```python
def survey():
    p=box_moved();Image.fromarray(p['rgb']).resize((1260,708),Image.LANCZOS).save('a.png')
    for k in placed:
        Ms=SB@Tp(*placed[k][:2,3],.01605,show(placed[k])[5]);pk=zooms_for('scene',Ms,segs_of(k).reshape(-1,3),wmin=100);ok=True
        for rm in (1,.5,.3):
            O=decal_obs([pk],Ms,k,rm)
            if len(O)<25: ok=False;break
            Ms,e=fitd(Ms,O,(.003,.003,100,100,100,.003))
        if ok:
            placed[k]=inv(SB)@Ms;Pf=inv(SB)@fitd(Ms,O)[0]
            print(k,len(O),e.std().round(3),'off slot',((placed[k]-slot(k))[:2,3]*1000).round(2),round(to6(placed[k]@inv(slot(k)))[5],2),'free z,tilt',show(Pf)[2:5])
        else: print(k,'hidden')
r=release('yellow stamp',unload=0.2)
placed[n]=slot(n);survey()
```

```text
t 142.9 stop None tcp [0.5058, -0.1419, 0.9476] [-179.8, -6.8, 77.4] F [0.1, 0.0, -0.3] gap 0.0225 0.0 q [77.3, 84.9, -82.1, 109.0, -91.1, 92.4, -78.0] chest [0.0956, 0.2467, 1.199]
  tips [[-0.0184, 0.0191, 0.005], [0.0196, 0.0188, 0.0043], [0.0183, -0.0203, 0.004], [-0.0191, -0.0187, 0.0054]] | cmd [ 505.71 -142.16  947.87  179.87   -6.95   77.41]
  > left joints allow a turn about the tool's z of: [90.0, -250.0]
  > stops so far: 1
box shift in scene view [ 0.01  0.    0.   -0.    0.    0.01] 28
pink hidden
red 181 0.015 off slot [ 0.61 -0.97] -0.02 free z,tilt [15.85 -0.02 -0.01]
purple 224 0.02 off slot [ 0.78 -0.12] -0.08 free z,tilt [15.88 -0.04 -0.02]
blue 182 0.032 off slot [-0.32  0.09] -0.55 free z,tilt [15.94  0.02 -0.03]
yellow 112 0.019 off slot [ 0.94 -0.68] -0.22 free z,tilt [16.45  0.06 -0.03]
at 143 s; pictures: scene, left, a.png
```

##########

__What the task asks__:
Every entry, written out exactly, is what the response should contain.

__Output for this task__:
```python
def survey():
    p=box_moved();Image.fromarray(p['rgb']).resize((1260,708),Image.LANCZOS).save('a.png')
    for k in placed:
        Ms=SB@Tp(*placed[k][:2,3],.01605,show(placed[k])[5]);pk=zooms_for('scene',Ms,segs_of(k).reshape(-1,3),wmin=100);ok=True
        for rm in (1,.5,.3):
            O=decal_obs([pk],Ms,k,rm)
            if len(O)<25: ok=False;break
            Ms,e=fitd(Ms,O,(.003,.003,100,100,100,.003))
        if ok:
            placed[k]=inv(SB)@Ms;Pf=inv(SB)@fitd(Ms,O)[0]
            print(k,len(O),e.std().round(3),'off slot',((placed[k]-slot(k))[:2,3]*1000).round(2),round(to6(placed[k]@inv(slot(k)))[5],2),'free z,tilt',show(Pf)[2:5])
        else: print(k,'hidden')
r=release('yellow stamp',unload=0.2)
placed[n]=slot(n);survey()
```

```text
t 142.9 stop None tcp [0.5058, -0.1419, 0.9476] [-179.8, -6.8, 77.4] F [0.1, 0.0, -0.3] gap 0.0225 0.0 q [77.3, 84.9, -82.1, 109.0, -91.1, 92.4, -78.0] chest [0.0956, 0.2467, 1.199]
  tips [[-0.0184, 0.0191, 0.005], [0.0196, 0.0188, 0.0043], [0.0183, -0.0203, 0.004], [-0.0191, -0.0187, 0.0054]] | cmd [ 505.71 -142.16  947.87  179.87   -6.95   77.41]
  > left joints allow a turn about the tool's z of: [90.0, -250.0]
  > stops so far: 1
box shift in scene view [ 0.01  0.    0.   -0.    0.    0.01] 28
pink hidden
red 181 0.015 off slot [ 0.61 -0.97] -0.02 free z,tilt [15.85 -0.02 -0.01]
purple 224 0.02 off slot [ 0.78 -0.12] -0.08 free z,tilt [15.88 -0.04 -0.02]
blue 182 0.032 off slot [-0.32  0.09] -0.55 free z,tilt [15.94  0.02 -0.03]
yellow 112 0.019 off slot [ 0.94 -0.68] -0.22 free z,tilt [16.45  0.06 -0.03]
at 143 s; pictures: scene, left, a.png
```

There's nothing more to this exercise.